Alon Pinkas, a former advisor to former Israeli Prime Ministers Ehud Barak and Shimon Peres and the former Israeli consul-general in New York, said Netanyahu has played in American politics stretching back to the 1990s.

“Netanyahu has a track record of meddling in American elections. He’s been doing it since the 1996 election when he was elected [as Israeli prime minister] and played against [then-President Bill] Clinton,” he said.

“He meddled several times during the Clinton administration when he aligned himself with [then-House GOP Speaker Newt] Gingrich,” he said.

Pinkas said Netanyahu supported fundraisers in Israel for then-GOP presidential nominee Mitt Romney in the 2012 presidential election, though he didn’t actually attend the events.

He said Netanyahu kept a low profile in the 2016 election amid widespread expectations that Hillary Clinton would defeat Trump but “in 2020 he was all-out for Trump.”

He also noted that Netanyahu was outspoken in his opposition to then-President Obama’s nuclear deal with Iran, known as the Joint Comprehensive Plan of Action, blasting it as “a very bad deal” during a 2015 speech to a joint session of Congress.

David Rothkopf, a former Clinton administration official and the former CEO and editor of Foreign Policy magazine, said Democrats have good reason to view Netanyahu’s latest military moves in the context of how they may affect the 2024 U.S. presidential election.

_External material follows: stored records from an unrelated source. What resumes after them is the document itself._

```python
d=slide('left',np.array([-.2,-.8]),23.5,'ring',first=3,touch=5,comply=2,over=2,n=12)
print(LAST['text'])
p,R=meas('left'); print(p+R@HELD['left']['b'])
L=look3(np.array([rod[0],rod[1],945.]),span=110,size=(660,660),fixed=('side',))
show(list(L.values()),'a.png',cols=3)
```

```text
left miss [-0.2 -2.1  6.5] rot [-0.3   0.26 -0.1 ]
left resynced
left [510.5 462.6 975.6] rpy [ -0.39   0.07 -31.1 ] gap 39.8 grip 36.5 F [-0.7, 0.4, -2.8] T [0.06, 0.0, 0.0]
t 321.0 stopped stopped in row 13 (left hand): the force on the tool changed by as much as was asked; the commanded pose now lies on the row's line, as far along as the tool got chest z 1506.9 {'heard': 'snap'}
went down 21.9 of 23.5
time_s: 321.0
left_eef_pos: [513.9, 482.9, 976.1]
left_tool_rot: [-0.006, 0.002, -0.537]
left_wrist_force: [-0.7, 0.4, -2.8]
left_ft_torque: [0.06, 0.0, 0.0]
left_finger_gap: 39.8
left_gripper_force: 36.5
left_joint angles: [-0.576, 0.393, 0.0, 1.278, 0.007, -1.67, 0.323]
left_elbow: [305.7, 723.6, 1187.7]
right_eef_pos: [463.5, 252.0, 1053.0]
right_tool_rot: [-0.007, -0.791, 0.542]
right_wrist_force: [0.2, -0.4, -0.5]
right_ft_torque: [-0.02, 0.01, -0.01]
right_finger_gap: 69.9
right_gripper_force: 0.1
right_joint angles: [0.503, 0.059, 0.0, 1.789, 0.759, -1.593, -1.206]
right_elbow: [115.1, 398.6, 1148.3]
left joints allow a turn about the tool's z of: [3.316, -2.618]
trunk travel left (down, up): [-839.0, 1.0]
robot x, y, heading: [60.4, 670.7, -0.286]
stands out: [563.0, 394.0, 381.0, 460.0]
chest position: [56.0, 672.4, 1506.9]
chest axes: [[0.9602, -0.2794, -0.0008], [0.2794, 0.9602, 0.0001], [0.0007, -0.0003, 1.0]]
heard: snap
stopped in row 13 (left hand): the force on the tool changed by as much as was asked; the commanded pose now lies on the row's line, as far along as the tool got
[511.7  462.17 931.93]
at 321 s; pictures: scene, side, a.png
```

“I think it’s a reasonable concern based on conversations I’ve had with Israelis. They understand that [Netanyahu] is a Trump supporter and feels it would be more in his long-term interest to have Trump in the presidency. Therefore it might in some way affect the decisions he’s making over the course of the next five weeks,” Rothkopf told The Hill.

Asked about how Netanyahu’s potential impact the election, he noted the Biden administration’s inability to broker a peace deal despite months of concerted effort, which has become a sore point with members of the Democratic Party’s progressive base.

“They theory is that unrest in Middle East might not reflect well on the administration. But having said that, if people go back they’ll also find there were problems to which Trump contributed. It will affect different voters differently, but that’s the underlying theory,” he said.

Biden and Secretary of State Antony Blinken have pressed Netanyahu for nearly a year to negotiate a cease-fire deal and U.S. officials say that the Israeli prime minister largely agreed to one privately before later backing away.

Instead of lowering the temperature in the region as Biden had asked, the Netanyahu regime has escalated the situation by killing a top Hezbollah commander in Beirut in July and allegedly assassinating Ismail Haniyeh, the political leader of Hamas, in Tehran.

Then, last month, Israel stepped up its offensive against Hezbollah by detonating explosives inside pagers and walkie-talkies controlled by Hezbollah members, killing 32 people and wounding nearly 3,000 others.

That was followed by an Israeli airstrike last week that killed Hezbollah leader Sayyed Hassan Nasrallah in Beirut, along with members of his inner circle.

Israel then ratcheted up its offensive again by launching a ground offensive into southern Lebanon on Tuesday and followed that with an airstrike on a medical center in central Beirut on Thursday, prompting the Lebanese government to accuse Israel of targeting civilian infrastructure.

Biden responded warily to last week’s strike on Nasrallah, calling his death “a measure of justice for his many victims,” including hundreds of Americans killed by Hezbollah over four decades.

But the president reiterated that “ultimately, our aim is to de-escalate the ongoing conflicts in both Gaza and Lebanon through diplomatic means,” noting that his administration is pursuing a cease-fire deal in Gaza that would include the release of hostages, as well as a broader peace deal “that would return people safely to their homes in Israel and Southern Lebanon.”

Asked Saturday if an Israeli ground invasion into Lebanon would be inevitable, Biden told reporters: “It’s time for a ceasefire.”